Dubai will not enter a bid for the 2020 Olympic Games, instead opting to enter the race to host the event four years later, a statement released by the Gulf Arab emirate's media office said on Friday.
The National Olympic Committee of the United Arab Emirates had been eyeing a 2020 bid but decided a later one may be better timed, although it estimated 70 percent of infrastructure to host the event was in already place or in the planning stages.
"We fully intend to place a bid once I am totally satisfied that we are prepared to host the greatest sporting event in history in a way that would add value to the Olympic Movement itself," Dubai Crown Prince Sheikh Hamdan bin Mohammed Al Maktoum, a chairman of one of the Olympic planning committees, was quoted as saying in the government statement.
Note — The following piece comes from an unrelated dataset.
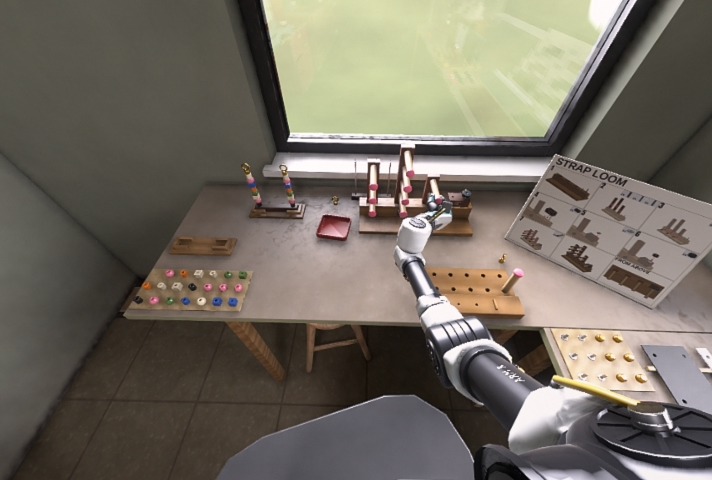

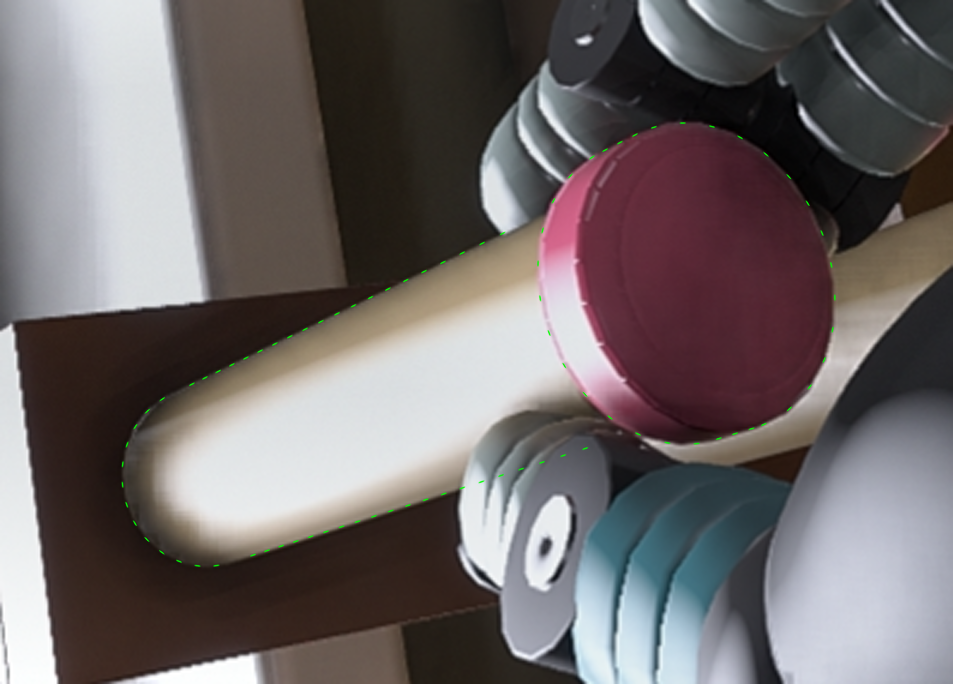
The emirate of Dubai, business hub of the UAE's seven-emirate federation, has aimed to draw various major sporting events to its coastal city, known for luxury hotels and glittering skyscrapers jutting out of a desert landscape.
It has hosted several World championships in sports such as golf, swimming and tennis in recent years.
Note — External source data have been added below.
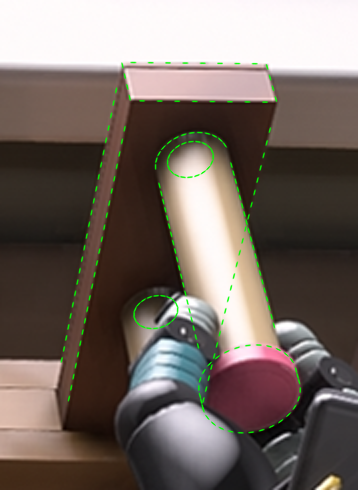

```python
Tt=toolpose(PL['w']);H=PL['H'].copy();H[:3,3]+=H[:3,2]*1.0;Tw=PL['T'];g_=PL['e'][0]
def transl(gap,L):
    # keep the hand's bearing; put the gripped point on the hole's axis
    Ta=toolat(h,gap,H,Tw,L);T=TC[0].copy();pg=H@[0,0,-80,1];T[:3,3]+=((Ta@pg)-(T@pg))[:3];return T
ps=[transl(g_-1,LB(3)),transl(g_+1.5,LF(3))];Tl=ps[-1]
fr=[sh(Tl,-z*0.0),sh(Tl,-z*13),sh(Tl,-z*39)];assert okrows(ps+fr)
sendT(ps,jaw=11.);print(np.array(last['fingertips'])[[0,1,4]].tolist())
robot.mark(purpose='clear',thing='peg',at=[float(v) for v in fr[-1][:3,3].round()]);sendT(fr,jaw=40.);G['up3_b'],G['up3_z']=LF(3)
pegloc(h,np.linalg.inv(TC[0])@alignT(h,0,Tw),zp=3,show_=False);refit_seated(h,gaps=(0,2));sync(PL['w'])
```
In his statement on the Olympic bid decision, Sheikh Hamdan alluded to recent youth-driven uprisings that swept much of the Arab world, including neighbouring Oman and Bahrain.
"Our energy needs to go first and foremost to achieving a just and lasting peace for our youth as the bedrock to a future bid which is most likely for the 2024 Olympic Games," he said.
The UAE, the world's third largest oil exporter with a small local population and the eight highest per capita income in the world, has been spared from the regional unrest.